Sementara itu, pada saat RDP digelar, Anggota DPRD Bitung, Habrianto Achmad SH, mempertanyakan Surat Keputusan Pala, RT dan THL yang dikeluarkan Walikota Max J Lomban.

Menurut Achmat, SK tersebut bertentangan dengan Peraturan Menteri Dalam Negeri (Permendagri) Republik Indonesia Nomor 80 tahun 2015 tentang pembentukan Hukum Daerah.

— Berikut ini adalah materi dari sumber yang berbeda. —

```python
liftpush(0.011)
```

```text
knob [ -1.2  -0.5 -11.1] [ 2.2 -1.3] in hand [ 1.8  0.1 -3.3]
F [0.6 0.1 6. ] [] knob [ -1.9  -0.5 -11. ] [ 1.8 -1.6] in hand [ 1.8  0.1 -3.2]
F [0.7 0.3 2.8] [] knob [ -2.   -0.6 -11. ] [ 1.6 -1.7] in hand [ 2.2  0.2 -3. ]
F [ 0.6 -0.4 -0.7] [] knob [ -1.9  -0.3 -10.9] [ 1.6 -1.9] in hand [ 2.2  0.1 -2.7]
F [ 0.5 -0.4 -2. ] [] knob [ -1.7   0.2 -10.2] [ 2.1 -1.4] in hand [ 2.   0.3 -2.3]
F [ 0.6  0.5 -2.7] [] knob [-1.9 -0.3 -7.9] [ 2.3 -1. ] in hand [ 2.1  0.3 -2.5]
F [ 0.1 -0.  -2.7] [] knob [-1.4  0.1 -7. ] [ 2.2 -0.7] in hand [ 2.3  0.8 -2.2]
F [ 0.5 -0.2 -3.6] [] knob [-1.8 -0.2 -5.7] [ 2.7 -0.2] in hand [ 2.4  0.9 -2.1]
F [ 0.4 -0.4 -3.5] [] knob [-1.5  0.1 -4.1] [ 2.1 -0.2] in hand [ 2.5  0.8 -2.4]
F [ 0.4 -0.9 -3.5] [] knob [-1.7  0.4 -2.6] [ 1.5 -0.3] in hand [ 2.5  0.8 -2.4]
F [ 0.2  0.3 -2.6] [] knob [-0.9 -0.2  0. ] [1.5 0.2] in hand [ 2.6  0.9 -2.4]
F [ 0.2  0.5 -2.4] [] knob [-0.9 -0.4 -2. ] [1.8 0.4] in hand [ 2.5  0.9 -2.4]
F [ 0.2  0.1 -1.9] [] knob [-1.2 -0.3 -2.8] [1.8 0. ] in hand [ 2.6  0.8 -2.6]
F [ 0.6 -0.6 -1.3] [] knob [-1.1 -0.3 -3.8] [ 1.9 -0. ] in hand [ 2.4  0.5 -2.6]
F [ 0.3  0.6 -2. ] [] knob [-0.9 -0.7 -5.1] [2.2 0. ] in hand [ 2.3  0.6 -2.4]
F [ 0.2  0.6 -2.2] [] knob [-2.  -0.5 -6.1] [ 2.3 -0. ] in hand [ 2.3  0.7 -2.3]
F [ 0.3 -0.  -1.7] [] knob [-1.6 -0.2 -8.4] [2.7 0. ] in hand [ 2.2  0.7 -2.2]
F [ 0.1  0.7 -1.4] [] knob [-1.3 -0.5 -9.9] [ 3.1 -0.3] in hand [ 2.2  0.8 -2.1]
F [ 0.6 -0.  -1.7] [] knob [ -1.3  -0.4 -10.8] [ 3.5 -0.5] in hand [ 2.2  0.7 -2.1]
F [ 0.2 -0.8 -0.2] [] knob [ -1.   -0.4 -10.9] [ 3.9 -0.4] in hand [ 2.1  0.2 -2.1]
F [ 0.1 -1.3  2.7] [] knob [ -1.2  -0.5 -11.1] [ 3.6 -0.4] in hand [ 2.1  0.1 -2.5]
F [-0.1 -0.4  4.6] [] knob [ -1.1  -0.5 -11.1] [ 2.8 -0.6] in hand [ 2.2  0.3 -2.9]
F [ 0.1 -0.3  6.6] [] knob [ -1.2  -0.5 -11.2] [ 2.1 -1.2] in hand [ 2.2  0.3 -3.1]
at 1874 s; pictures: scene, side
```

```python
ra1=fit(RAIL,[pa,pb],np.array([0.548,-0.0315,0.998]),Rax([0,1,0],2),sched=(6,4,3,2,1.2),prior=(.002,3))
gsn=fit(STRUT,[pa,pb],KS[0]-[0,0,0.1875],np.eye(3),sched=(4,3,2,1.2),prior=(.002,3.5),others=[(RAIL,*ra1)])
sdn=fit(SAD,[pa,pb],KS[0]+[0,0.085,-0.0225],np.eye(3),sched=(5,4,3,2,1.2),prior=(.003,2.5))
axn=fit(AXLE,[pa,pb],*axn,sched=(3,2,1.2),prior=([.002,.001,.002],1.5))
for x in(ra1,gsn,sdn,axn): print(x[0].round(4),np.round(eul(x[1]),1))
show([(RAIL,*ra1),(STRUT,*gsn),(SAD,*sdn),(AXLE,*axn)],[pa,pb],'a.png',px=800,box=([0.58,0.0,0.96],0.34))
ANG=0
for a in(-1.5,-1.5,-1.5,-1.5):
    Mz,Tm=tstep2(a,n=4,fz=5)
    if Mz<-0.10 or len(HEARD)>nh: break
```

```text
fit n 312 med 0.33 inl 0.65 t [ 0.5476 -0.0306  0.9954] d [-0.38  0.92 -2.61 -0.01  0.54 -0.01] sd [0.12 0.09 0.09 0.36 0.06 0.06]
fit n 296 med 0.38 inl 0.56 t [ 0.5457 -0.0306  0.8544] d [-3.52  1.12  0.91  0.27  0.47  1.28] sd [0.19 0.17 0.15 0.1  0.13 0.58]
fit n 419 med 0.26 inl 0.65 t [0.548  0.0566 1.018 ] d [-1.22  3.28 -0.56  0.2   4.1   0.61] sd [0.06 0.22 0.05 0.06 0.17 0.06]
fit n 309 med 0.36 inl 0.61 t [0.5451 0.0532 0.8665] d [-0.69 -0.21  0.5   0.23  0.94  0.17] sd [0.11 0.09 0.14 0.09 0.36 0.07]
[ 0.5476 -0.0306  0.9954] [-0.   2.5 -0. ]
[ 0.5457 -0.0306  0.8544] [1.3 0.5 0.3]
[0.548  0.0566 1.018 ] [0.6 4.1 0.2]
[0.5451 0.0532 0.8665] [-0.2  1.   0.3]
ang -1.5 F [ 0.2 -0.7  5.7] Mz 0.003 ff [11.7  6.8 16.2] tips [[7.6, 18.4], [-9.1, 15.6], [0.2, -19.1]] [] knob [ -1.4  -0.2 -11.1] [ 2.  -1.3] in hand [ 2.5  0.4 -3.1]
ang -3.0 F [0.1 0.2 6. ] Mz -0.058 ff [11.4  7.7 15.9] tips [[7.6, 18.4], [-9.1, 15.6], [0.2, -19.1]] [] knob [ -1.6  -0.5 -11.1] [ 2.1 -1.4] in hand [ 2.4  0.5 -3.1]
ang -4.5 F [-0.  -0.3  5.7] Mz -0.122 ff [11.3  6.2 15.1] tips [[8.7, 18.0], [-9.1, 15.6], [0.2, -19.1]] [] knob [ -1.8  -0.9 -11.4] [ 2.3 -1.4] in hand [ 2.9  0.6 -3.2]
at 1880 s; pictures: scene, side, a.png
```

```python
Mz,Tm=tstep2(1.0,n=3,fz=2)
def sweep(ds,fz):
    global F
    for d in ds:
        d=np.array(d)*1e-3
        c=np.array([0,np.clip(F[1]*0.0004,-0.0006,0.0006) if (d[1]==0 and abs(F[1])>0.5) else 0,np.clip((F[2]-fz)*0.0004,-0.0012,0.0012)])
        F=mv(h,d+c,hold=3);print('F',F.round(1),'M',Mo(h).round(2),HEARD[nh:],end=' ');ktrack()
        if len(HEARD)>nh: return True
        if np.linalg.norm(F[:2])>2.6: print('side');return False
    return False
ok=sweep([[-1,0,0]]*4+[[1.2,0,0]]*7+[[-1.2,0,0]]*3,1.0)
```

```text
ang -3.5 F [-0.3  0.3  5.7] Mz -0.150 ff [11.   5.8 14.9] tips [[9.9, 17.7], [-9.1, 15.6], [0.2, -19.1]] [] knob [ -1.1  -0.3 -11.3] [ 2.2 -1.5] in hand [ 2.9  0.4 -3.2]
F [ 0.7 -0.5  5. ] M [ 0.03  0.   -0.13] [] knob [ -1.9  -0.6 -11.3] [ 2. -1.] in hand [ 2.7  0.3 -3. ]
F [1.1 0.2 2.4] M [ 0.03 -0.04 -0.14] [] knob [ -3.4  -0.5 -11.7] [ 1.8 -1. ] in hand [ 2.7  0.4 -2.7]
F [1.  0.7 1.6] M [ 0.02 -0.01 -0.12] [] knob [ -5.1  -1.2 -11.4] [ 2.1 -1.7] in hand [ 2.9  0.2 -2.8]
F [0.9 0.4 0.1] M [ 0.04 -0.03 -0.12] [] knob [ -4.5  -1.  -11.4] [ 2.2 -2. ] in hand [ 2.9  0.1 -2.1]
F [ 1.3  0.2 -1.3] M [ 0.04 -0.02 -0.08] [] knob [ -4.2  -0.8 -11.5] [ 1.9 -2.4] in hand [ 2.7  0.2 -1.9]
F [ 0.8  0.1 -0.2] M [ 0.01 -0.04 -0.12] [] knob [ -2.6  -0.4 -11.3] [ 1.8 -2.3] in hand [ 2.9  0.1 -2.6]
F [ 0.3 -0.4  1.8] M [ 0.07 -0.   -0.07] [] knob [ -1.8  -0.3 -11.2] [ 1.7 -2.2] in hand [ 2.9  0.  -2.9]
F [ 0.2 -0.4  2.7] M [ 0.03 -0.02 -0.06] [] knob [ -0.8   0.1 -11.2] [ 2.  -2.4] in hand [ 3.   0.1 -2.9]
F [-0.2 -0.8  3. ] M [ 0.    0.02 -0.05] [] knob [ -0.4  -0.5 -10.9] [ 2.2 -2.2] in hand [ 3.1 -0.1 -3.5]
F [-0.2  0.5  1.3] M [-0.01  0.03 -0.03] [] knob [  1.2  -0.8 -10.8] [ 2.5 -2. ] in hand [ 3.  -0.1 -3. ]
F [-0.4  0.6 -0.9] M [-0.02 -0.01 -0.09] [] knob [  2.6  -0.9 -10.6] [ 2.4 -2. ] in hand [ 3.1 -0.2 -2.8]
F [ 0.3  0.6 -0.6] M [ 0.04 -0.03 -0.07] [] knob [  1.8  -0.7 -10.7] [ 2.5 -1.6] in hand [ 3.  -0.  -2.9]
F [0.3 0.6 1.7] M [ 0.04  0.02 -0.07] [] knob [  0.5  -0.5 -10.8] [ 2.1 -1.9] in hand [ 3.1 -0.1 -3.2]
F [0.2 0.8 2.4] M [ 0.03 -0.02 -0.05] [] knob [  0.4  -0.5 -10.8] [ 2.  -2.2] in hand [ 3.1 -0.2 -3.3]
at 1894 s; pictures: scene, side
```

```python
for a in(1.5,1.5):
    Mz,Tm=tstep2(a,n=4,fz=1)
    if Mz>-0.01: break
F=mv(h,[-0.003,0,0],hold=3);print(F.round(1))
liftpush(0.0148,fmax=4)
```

“Mengacu pada Permendagri Pasal 1 Nomor 27 bahwa pembatalan adalah tindakan yang menyatakan tidak bearlakunya terhadap seluruh atau buku, BAB, bagian paragraf, pasal, ayat, dan/atau lampiran materi muatan Perda, perkada, PB KDH dan peraturan DPRD karna bertentangan dengan peraturan perundang undangan yang lebih tinggi, kepentingan umum, dan/atau kesusilaan yang berdampak dilakukannya pencabutan atau perubahan,”terangnya.

“Bertentangan dengan kepentingan umum adalah kebijakan yang menyebabkan terganggunya kerukunan antara warga masyarakat, terganggunya pelayanan publik, terganggunya ketentraman dan ketertiban umum, terganggunya kegiatan ekonomi untuk meningkatkan kesejahteraan masyarakat,” jelas Achmad.
Ahmad kemudian menilai Walikota Bitung dianggap menimbulkan masalah.” Fatalnya lagi Walikot Bitung MJ Lomban telah menimbulkan kegaduhan di masyarakat Kota Bitung dan tidak manusiawi terhadap masalah THL, Pala dan RT,” tegasnya.

“Dalam perekrutmen THL Pala dan RT, banyak yang diterima penduduk dari luar kota Bitung,” ungkap Ronny Boham, Sam Panai, Tonny Yunus, Frangky Julianto dan Robby Lahamendu.